Joffrey Kallweit hofft, dass sich die Beschäftigten nicht neu orientieren müssen. Der Betriebsratschef von Galeria in Dortmund erzählt von vielen Kollegen in seiner Filiale. Die »alten Haudegen» gehörten dem Betrieb seit mehr als 20 Jahren an, einige hätten drei Insolvenzen miterlebt. Zweimal stand die Filiale auf einer Schließungsliste, zweimal wurde sie wieder gestrichen – zuletzt im Mai, als kurzfristig eine Einigung mit dem Vermieter gefunden wurde.

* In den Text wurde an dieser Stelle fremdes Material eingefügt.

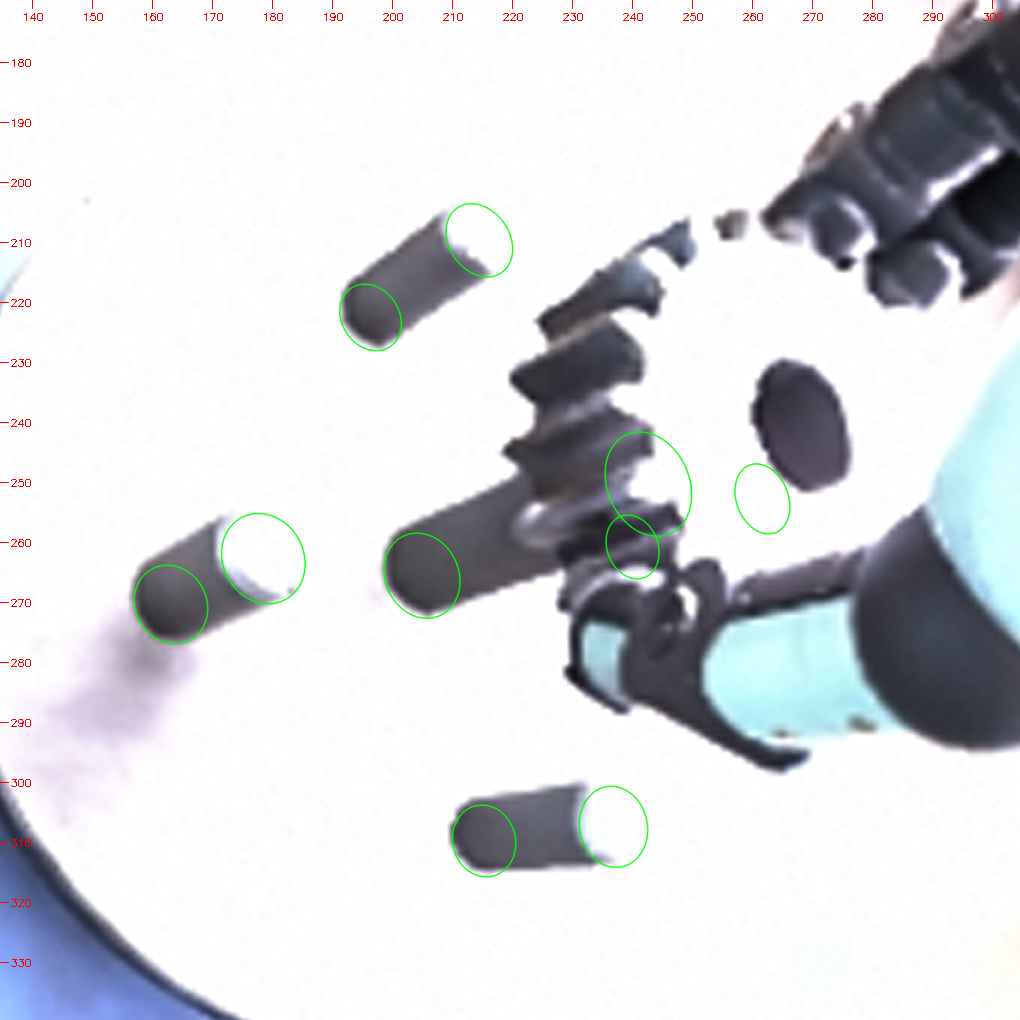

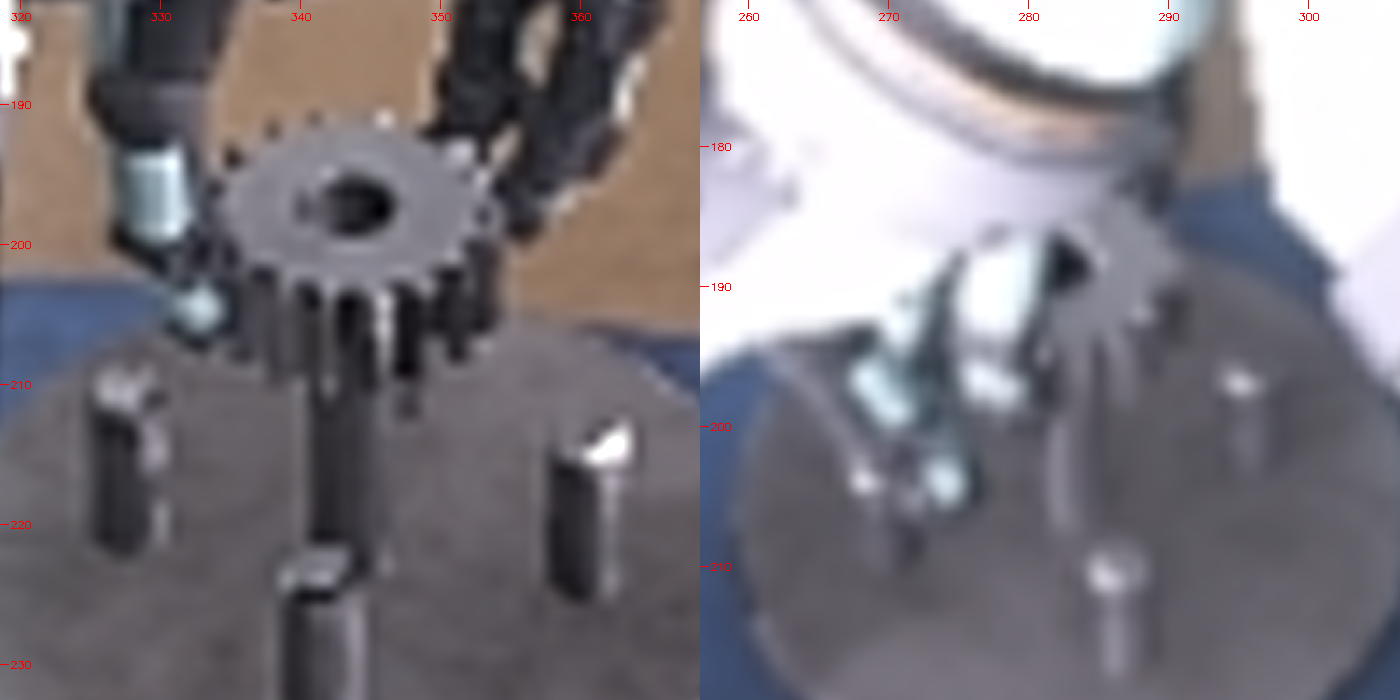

«Die Stimmung ist nicht gut, die Menschen sind verunsichert, lassen sich aber nicht hängen», sagt Kallweit. Viele kämen zu ihm und wollten wissen, wie es weitergehe. «Sie fragen: Was wird aus uns?» Dennoch stellt er bei vielen Beschäftigten eine gewisse Gelassenheit fest, weil man das eben alles schon ein paar Mal erlebt habe. Auch Kallweit sieht einen deutlichen Aufwärtstrend bei Galeria. »Wir waren alle richtig gut drauf zuletzt, deshalb ist das jetzt ein echter Dämpfer.» Kallweit zeigt sich dennoch kämpferisch. «Wir haben so viele Krisen gestemmt, die packen wir auch noch.»